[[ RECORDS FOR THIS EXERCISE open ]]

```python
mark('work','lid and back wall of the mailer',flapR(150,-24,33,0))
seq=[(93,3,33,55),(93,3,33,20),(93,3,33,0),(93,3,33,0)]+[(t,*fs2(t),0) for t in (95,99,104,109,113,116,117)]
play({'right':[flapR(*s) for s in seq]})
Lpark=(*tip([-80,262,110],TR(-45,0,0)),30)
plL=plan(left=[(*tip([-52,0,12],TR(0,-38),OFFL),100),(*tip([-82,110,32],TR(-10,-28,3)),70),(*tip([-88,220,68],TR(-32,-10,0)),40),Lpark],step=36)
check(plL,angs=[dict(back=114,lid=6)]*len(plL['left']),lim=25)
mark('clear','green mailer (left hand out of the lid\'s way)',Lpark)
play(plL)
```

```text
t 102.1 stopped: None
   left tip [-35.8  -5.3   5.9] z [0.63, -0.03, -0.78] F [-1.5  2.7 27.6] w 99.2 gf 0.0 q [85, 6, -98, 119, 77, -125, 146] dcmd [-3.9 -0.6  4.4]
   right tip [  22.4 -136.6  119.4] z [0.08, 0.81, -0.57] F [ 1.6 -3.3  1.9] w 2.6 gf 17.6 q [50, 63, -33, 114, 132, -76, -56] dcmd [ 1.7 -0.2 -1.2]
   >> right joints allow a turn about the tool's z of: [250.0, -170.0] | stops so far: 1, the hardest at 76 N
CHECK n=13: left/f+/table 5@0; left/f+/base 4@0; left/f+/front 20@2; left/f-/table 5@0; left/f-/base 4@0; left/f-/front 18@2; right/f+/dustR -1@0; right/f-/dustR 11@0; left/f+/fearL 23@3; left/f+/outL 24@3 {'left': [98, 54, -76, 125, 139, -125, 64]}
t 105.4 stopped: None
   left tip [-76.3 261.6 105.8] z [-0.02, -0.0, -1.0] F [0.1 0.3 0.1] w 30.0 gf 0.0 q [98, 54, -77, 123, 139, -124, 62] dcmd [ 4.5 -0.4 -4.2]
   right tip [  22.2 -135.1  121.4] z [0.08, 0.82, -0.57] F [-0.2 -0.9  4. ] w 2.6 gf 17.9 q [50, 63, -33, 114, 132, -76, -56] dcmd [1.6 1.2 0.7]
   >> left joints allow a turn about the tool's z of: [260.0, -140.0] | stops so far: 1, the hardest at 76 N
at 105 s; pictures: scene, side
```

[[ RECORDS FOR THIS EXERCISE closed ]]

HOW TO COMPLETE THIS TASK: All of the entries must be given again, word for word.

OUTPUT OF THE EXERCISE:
```python
mark('work','lid and back wall of the mailer',flapR(150,-24,33,0))
seq=[(93,3,33,55),(93,3,33,20),(93,3,33,0),(93,3,33,0)]+[(t,*fs2(t),0) for t in (95,99,104,109,113,116,117)]
play({'right':[flapR(*s) for s in seq]})
Lpark=(*tip([-80,262,110],TR(-45,0,0)),30)
plL=plan(left=[(*tip([-52,0,12],TR(0,-38),OFFL),100),(*tip([-82,110,32],TR(-10,-28,3)),70),(*tip([-88,220,68],TR(-32,-10,0)),40),Lpark],step=36)
check(plL,angs=[dict(back=114,lid=6)]*len(plL['left']),lim=25)
mark('clear','green mailer (left hand out of the lid\'s way)',Lpark)
play(plL)
```

```text
t 102.1 stopped: None
   left tip [-35.8  -5.3   5.9] z [0.63, -0.03, -0.78] F [-1.5  2.7 27.6] w 99.2 gf 0.0 q [85, 6, -98, 119, 77, -125, 146] dcmd [-3.9 -0.6  4.4]
   right tip [  22.4 -136.6  119.4] z [0.08, 0.81, -0.57] F [ 1.6 -3.3  1.9] w 2.6 gf 17.6 q [50, 63, -33, 114, 132, -76, -56] dcmd [ 1.7 -0.2 -1.2]
   >> right joints allow a turn about the tool's z of: [250.0, -170.0] | stops so far: 1, the hardest at 76 N
CHECK n=13: left/f+/table 5@0; left/f+/base 4@0; left/f+/front 20@2; left/f-/table 5@0; left/f-/base 4@0; left/f-/front 18@2; right/f+/dustR -1@0; right/f-/dustR 11@0; left/f+/fearL 23@3; left/f+/outL 24@3 {'left': [98, 54, -76, 125, 139, -125, 64]}
t 105.4 stopped: None
   left tip [-76.3 261.6 105.8] z [-0.02, -0.0, -1.0] F [0.1 0.3 0.1] w 30.0 gf 0.0 q [98, 54, -77, 123, 139, -124, 62] dcmd [ 4.5 -0.4 -4.2]
   right tip [  22.2 -135.1  121.4] z [0.08, 0.82, -0.57] F [-0.2 -0.9  4. ] w 2.6 gf 17.9 q [50, 63, -33, 114, 132, -76, -56] dcmd [1.6 1.2 0.7]
   >> left joints allow a turn about the tool's z of: [260.0, -140.0] | stops so far: 1, the hardest at 76 N
at 105 s; pictures: scene, side
```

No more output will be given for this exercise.